How far does information compiled by the most highly-respected of the international human rights organizations, Amnesty International, go toward substantiating Mr. Longmuir's allegations?

Amnesty's most extensive treatment of the Guatemalan human rights situation is Guatemala: The Human Rights Record, published in 1987. In nearly 200 pages of text, the question of guerrilla abuses is mentioned once.

"On a number of occasions Indian villagers did appear at government-organized press conferences or on television to tell of guerrilla responsibility for large-scale killings," Amnesty wrote. "However, in no case known to AI has an Indian peasant who succeeded in reaching comparative safety abroad supported claims that the guerrillas were responsible for massive extrajudicial executions. On the contrary, most declared that the atrocities they had witnessed were the work of the army." (Emphasis added here and for all subsequent quotes.)

Amnesty noted that many reports had been received of army forces committing atrocities while dressed in guerrilla-style garb. "Again and again, testimonies stated that the army could be readily distinguished from the guerrillas, even when in disguise, by the type of equipment and arms they had."

The scope of this major work covers the period from the late-1970s onward in Guatemala. The analysis quoted here exhausts Amnesty's coverage of abuses by "the left". In marked contrast to the massively-documented campaign of slaughter, torture, and "disappearances" by the army and state death squads, "leftist abuses" remain, at best highly circumstantial and ambiguous - if they even exist on a measurable scale.

The Amnesty Report for 1988 devoted three pages to Guatemala. It noted that "suspected critics and opponents of the government continued (in 1987) to be subjected to arbitrary seizure, torture, 'disappearance' and extrajudicial execution. The victims included trade unionists, peasants, students, teachers, and lay church workers. Relatives attempting to discover the fate of their 'disappeared' family members reported threats and harassment. The abuses were reportedly carried out by police and military personnel acting in uniform or, most often, in plain clothes in the guise of 'death squads'." The report made no mention of any abuses by the guerrillas or other "leftist" forces and organizations. (This contrasts with the section in the report on El Salvador, which notes the FMLN rebel practice of laying landmines that have caused civilian casualties. It contrasts, as well, with the section on Nicaragua, where large-scale human rights violations by anti-government rebels are acknowledged.)

In June 1989, Amnesty released Guatemala: Human Rights Violations under the Civilian Government, which outlined the results of a July 1988 mission of inquiry sent to investigate reports of an upsurge in rights abuses.
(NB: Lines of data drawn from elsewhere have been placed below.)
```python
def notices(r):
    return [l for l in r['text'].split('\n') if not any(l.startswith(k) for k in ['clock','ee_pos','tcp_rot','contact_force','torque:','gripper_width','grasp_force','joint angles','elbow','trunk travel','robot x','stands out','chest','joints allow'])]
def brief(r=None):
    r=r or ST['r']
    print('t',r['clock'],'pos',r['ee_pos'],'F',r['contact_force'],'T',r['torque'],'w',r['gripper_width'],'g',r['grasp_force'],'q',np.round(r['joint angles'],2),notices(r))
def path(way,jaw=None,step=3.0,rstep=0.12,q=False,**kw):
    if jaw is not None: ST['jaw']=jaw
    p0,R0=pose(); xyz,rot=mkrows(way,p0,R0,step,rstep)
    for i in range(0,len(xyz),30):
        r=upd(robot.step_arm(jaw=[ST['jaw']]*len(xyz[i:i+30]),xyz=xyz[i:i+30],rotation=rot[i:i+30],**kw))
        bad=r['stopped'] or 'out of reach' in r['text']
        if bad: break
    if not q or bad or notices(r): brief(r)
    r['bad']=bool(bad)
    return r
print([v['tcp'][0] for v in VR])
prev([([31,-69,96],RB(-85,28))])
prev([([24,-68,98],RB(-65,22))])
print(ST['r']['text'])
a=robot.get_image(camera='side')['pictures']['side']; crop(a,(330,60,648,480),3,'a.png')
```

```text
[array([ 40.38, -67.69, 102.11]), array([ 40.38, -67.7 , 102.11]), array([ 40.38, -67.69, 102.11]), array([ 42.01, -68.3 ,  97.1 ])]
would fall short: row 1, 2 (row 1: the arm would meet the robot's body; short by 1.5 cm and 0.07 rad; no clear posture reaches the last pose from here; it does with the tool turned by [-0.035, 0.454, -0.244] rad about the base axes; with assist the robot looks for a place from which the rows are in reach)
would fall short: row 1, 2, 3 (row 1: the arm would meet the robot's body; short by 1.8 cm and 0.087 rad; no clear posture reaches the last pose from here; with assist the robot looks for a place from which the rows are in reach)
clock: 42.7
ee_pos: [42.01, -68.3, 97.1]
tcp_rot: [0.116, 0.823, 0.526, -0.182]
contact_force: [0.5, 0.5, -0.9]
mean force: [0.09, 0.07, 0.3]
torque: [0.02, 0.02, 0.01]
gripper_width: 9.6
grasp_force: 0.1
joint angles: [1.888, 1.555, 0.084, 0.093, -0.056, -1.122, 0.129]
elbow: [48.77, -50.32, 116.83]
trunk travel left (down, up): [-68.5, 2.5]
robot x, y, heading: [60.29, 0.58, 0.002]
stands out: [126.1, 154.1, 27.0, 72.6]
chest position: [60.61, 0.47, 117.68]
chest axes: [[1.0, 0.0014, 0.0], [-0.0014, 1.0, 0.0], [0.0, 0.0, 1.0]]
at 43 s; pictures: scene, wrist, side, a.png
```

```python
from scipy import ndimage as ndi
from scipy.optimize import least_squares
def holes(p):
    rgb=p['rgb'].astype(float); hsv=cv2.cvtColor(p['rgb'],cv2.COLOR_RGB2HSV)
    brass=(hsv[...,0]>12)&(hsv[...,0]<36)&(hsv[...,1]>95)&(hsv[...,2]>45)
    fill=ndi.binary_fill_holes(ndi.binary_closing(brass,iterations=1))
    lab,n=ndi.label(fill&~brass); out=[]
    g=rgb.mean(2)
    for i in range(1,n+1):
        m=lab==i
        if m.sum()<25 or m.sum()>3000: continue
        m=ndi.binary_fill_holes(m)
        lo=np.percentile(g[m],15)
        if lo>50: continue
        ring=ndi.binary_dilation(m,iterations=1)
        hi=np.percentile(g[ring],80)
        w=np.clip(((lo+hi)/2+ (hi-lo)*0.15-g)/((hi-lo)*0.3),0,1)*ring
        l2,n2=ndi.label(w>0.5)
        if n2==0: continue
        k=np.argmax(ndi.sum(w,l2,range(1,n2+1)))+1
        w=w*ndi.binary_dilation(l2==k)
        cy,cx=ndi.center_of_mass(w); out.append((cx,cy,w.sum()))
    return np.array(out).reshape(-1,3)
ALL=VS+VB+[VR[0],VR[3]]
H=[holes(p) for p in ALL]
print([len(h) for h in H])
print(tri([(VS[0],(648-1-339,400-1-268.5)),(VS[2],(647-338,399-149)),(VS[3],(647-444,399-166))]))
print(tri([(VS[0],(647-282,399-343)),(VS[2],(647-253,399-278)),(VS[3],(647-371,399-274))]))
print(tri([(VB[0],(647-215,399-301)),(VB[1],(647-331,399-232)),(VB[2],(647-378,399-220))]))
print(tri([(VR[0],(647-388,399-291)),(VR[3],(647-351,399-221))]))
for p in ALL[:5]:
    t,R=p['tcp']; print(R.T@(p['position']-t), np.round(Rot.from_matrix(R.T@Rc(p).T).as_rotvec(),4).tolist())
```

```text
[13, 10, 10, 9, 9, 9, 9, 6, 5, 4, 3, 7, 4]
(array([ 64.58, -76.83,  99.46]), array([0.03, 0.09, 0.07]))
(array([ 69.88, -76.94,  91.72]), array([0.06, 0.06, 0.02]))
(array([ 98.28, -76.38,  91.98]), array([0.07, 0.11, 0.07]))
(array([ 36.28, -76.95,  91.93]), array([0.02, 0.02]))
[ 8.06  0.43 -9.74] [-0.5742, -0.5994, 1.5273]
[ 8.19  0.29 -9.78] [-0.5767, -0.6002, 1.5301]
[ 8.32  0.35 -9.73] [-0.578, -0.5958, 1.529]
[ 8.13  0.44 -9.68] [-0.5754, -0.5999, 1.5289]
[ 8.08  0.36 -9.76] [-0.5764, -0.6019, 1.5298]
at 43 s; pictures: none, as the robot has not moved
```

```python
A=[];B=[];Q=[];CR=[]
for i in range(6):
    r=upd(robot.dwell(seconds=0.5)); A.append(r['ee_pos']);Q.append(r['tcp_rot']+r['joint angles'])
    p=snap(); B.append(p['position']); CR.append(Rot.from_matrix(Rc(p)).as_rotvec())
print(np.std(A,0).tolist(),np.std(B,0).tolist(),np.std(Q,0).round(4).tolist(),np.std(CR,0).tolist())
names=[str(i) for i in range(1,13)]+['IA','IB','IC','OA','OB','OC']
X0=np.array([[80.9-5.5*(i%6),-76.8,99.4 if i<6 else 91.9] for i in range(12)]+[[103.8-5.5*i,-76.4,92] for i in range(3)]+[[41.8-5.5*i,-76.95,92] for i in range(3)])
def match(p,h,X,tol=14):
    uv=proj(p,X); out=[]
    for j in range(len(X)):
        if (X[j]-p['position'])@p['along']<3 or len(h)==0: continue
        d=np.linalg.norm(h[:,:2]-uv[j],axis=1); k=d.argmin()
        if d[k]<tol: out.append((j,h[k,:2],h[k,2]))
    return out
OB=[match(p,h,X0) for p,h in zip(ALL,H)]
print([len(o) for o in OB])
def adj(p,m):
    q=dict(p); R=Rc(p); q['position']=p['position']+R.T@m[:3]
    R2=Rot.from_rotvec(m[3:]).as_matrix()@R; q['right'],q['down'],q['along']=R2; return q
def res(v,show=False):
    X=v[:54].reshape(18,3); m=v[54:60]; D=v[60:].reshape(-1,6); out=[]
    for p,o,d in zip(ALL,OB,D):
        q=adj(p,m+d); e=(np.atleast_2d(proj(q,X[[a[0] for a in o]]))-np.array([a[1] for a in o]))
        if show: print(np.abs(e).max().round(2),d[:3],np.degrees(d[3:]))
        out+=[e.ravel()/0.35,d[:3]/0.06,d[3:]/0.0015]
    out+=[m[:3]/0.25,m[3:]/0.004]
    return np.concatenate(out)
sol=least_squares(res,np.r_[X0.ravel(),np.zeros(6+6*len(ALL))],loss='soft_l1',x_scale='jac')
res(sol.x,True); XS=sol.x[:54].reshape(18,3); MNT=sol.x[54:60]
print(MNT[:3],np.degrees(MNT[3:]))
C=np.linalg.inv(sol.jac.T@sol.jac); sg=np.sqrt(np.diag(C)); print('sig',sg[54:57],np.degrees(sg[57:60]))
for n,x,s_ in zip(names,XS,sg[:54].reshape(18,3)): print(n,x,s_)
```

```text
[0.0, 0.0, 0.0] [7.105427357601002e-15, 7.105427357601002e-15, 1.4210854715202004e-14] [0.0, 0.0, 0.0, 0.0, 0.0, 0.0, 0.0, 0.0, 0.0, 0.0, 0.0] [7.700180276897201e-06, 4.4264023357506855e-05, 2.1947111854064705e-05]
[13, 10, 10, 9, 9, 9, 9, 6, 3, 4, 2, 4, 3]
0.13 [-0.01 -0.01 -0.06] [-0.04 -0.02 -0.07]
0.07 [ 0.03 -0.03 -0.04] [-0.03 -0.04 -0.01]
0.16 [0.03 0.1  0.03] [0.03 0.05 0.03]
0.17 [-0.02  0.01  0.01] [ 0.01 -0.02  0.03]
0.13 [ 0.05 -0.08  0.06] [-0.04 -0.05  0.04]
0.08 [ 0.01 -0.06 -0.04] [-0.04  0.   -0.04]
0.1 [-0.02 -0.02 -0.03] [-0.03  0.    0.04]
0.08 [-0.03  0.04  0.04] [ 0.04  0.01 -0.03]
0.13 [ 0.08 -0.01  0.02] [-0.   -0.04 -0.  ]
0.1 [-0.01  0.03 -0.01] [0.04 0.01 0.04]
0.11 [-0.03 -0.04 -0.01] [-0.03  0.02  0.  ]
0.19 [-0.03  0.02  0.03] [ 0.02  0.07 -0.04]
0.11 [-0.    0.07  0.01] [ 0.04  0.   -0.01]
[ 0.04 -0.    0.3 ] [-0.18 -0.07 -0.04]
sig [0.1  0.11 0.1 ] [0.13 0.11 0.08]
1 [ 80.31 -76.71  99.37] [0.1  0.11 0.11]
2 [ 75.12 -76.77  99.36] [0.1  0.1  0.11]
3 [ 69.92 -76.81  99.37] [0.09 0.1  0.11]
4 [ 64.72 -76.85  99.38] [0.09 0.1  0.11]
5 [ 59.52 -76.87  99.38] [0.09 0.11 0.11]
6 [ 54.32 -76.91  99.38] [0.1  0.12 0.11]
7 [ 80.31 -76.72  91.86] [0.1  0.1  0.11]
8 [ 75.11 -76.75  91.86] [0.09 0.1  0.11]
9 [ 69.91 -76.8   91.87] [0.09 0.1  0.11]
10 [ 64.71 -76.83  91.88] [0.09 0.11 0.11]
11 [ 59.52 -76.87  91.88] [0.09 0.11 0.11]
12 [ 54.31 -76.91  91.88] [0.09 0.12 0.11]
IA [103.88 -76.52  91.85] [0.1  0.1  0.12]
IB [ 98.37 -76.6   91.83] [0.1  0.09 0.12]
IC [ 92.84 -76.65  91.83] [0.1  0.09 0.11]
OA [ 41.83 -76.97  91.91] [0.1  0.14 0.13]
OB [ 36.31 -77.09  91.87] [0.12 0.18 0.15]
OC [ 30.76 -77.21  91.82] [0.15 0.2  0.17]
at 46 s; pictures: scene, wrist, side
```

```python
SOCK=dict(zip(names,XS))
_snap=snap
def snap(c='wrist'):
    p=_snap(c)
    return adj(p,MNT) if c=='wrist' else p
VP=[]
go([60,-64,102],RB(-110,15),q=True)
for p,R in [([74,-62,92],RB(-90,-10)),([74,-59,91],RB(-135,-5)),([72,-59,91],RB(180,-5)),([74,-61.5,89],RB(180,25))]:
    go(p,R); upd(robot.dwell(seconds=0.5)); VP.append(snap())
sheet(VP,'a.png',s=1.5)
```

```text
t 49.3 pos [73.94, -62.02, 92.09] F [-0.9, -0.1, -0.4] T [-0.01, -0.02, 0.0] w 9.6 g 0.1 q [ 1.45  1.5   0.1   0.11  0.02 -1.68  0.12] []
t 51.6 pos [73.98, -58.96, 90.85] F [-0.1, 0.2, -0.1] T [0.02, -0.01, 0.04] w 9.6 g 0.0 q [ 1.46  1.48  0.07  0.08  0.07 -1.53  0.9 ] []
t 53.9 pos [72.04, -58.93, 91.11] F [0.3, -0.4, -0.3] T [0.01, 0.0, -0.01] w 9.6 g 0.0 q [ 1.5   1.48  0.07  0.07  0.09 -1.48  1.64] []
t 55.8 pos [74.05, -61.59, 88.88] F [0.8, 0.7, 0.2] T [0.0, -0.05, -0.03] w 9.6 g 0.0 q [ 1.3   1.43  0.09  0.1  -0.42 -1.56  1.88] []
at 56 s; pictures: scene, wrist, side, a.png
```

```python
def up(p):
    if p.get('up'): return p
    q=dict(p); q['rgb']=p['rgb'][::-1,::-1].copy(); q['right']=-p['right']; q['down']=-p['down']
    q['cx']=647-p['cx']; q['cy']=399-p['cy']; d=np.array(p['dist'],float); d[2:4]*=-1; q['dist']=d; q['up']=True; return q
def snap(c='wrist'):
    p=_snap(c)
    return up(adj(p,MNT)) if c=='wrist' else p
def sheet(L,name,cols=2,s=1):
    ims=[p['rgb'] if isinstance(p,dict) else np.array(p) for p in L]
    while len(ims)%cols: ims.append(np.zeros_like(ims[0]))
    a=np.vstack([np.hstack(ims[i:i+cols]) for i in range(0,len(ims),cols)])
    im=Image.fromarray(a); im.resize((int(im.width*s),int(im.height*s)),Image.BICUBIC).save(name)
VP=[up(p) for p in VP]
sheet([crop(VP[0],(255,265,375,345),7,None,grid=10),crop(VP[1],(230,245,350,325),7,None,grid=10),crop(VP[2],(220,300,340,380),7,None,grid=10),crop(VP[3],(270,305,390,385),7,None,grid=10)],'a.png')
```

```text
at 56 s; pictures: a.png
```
Again, there was a single mention of alleged abuses by "the left." "Opposition forces ... have themselves been accused of killing suspected informers and government agents. The government has also accused opposition forces of killing peasants in the countryside, either in attacks on non-combatant civilians or in crossfire. ... In some cases it has been impossible for AI or others to attribute responsibility for apparently politically-motivated killings. However, study of the available evidence and the pattern of abuses over a period of years has led AI to conclude that the so-called 'death squads' are made up of regular police and military personnel acting out of uniform but under orders [i.e., there are no "leftist" death squads], and that the vast majority of peasants killed in the countryside have been non-combatant civilians extrajudicially executed by the Guatemalan army."

The remainder of this lengthy report is a vivid and sickening compendium of testimony and analysis concerning army and death-squad - that is, "right-wing" - savagery. Note that the source for many (in fact, most) of the allegations of "leftist abuses" - the Guatemalan government - never seems to get around to actually investigating any of the allegations. Equally inexplicably, it remains silent on the subject of atrocities committed by the army and security forces ("the right"), except to pretend that a network of unaffiliated right-wing death squads exists. Amnesty lambastes "the unwillingness or inability of the Guatemalan judiciary, police and official human rights bodies to conduct genuine investigations into human rights violations and bring their perpetrators to justice." This, it says, "calls into question the (Cerezo) government's stated commitment to the rule of law," and bodes ill for a possible "return to the pattern of gross human rights violations which occurred in Guatemala in the past."

Also in June, Amnesty released an update on events in Guatemala since the mission of inquiry completed its work. It made no reference to any confirmed guerrilla abuses, while reciting the usual litany of state-directed murders, torture, and "disappearances." The update did, though, state the following: "A number of cases are ... described where attribution of the abuse in question has been a subject of dispute in Guatemala, but where the government appears to have made no genuine efforts to clarify the facts of the case and bring the perpetrators to justice."

This is apparently a reference to the massacre of 22 peasants at the village of El Aguacate in late November of 1988. In his conversation with Connexions, Mr. Longmuir had cited Aguacate as an "extremely suspicious" incident, and said that "the logic of the actions seems to suggest that ORPA (one of the guerrilla factions)" was behind the massacre. ("Of course," Mr. Longmuir added, "evidence is extremely difficult to obtain on abuses by either side" - which fails to explain how Amnesty International manages to fill regular reports with massively-documented accounts of abuses by "the right.")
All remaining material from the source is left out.